Smith (DS) (LON:SMDS, 419.10p) – Buy
DS Smith Plc, the leading supplier of recycled packaging for consumer goods, yesterday announced its half year results for the 6 months ended 31 October 2016 ('H1 FY2017'). During the period, on a reported basis, revenue advanced by +21% to £2,357m, adjusted operating profit rose +23% to £226m, pre-tax profit grew +60% to £146m leading adjusted earnings per share to improve by +21% to 16.4p, against the comparable period (H1 FY2016). On a constant currency basis, revenue was up +7%, adjusted operating profit rose +9%, pre-tax profit grew +32% and adjusted earnings per share therefore improved by +9%. Return on sales and ROACE both improved by +0.1% to 9.6% and 15.1%, respectively on a constant currency basis. Free cash flow stood at £182m (H1 FY2016: £143m), while net debt increased by £56m to £1,155m, reflecting £127m currency translation impact, with net debt to EBITDA reduced to 1.9x from 2.0x since end-FY2016. On the operational front, the Group acquired Creo (UK) and Deku-Pack (Denmark), both specialising in point of sale and display packaging. DS Smith's CEO, Miles Roberts, "the business has continued to demonstrate momentum and has performed well despite the challenging market, which is a demonstration of the strength of our business model." The Group declared an interim dividend of 4.6p per share, up +15%, to be paid on 2 May 2017.
Our view: DS Smith delivered strong financial growth during the H1 supported by a mixture of organic growth and favourable currency translation effect (+£243m), together with significant contribution from acquired businesses. All regions reported good constant currency growth, with 'Western Europe' enjoying revenues +10% and operating profit +33%, while 'Central Europe and Italy' saw revenues +12% and operating profit +24%. Organic corrugated box volumes grew +2.9%, ahead of Group's 'GDP+1%' target, reflecting continued success with pan-European FMCG and e-commerce customers.
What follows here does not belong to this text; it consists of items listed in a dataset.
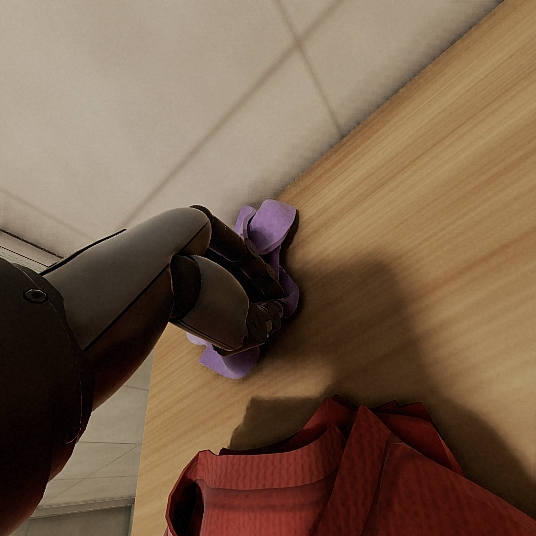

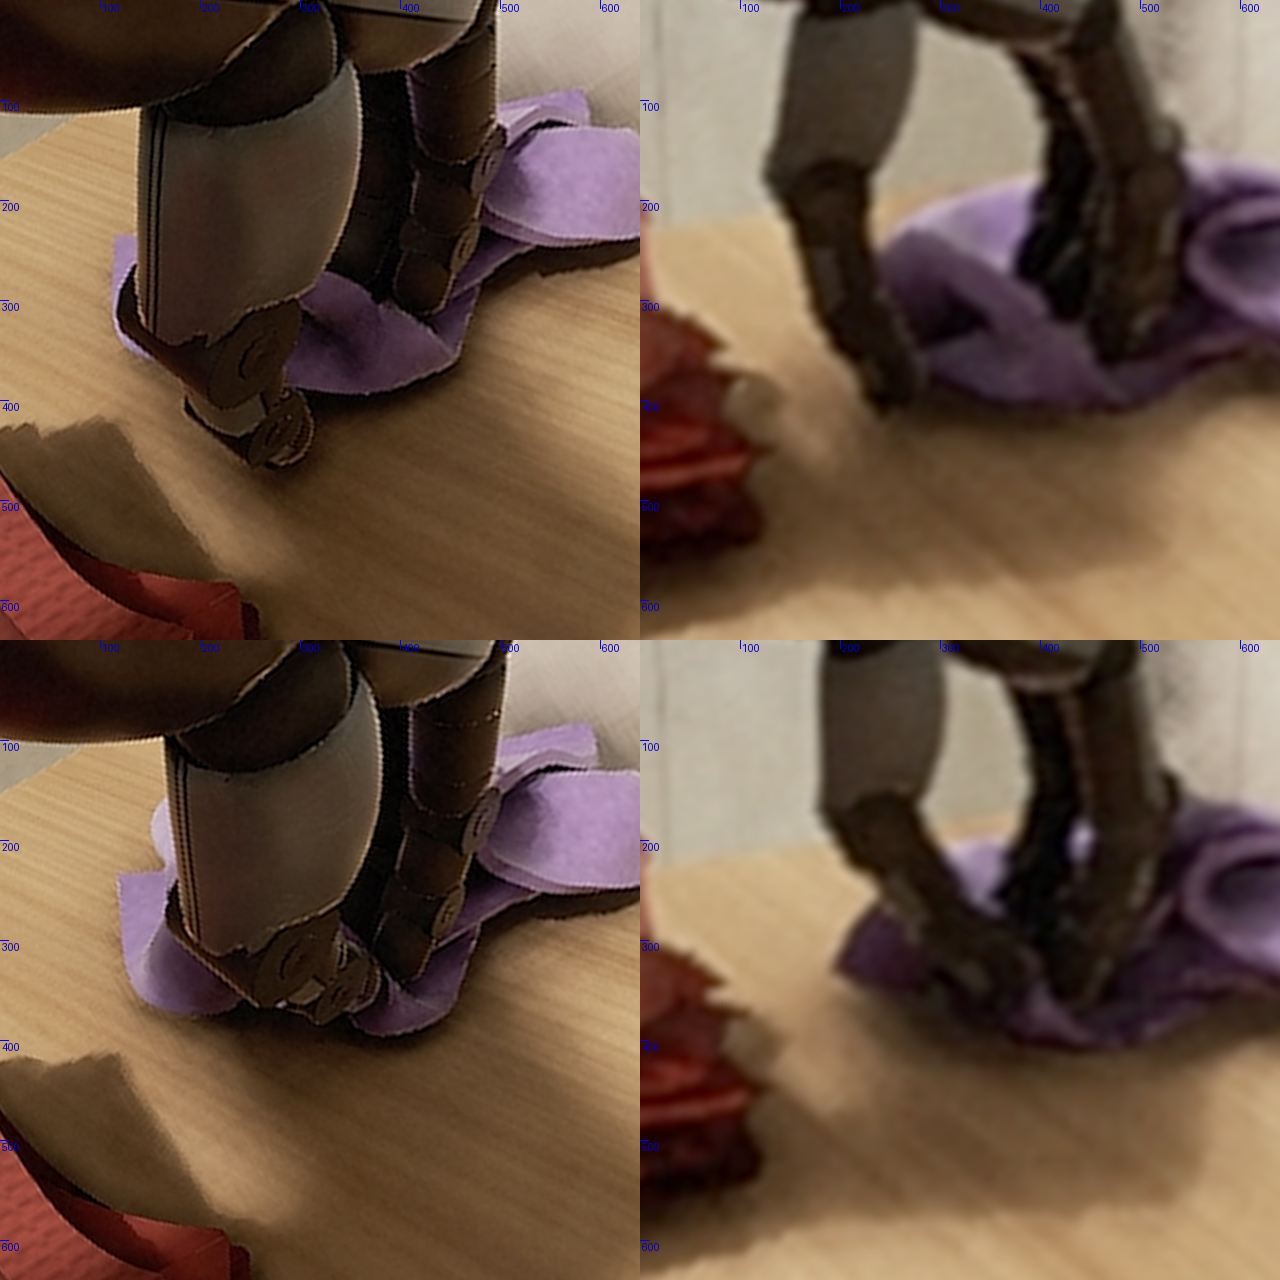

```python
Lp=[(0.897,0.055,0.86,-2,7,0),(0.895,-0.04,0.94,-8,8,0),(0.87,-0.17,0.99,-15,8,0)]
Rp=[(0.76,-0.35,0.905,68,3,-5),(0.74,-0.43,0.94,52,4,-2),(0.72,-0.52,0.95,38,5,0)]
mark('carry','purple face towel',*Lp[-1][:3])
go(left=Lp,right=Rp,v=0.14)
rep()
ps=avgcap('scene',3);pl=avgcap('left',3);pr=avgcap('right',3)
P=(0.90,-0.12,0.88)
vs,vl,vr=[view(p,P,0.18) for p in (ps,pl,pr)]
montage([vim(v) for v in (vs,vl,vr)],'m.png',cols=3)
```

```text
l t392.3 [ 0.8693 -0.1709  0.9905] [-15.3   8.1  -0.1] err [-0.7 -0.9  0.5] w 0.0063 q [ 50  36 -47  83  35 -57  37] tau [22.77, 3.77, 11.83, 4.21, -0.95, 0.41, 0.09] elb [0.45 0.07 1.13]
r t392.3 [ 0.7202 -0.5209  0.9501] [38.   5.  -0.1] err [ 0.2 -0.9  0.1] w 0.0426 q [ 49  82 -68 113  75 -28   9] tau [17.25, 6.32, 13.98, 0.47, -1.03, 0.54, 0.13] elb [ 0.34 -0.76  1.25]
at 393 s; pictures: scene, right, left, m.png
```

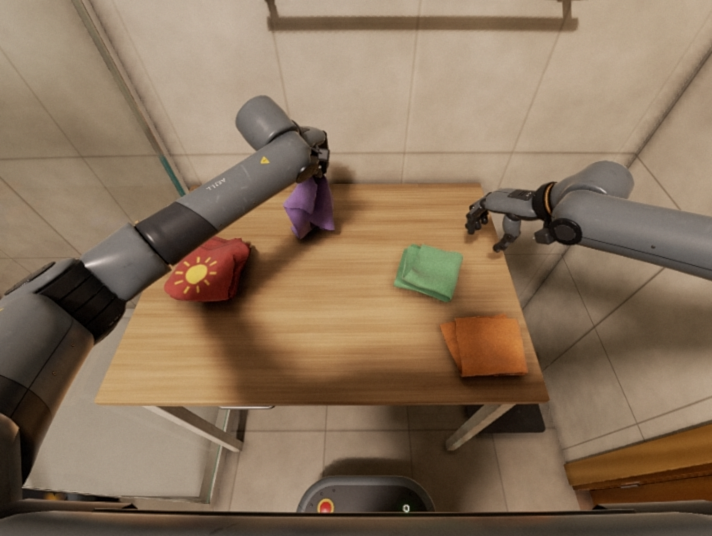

Return on sales remained at the upper end of its 8-10% target range. The Plastics business delivered positively with revenue growth of +4% and operating profit of +6%. Post the period, the Group has completed two Portuguese acquisitions, Gopaca, a corrugated packaging business, and P&I Display, a specialist display business. Additionally, the Group announced a proposed acquisition of Parish Manufacturing Inc., a US manufacturer and supplier of bag-in-box plastics packaging. The Group's ongoing investments continue to expand its geographical reach into fast-growing markets and strengthens its position. The result demonstrated Group's resilience against the challenging wider marketplace and, given its excellent track record of organic growth and successful M&A, we believe the shares deserves its premium rating. The shares are valued at FY2017E and FY2018E P/E multiples of 16.2x and 15.0x along with dividend yield of 3.0% and 3.2%, respectively. Beaufort reiterates its Buy rating on the shares.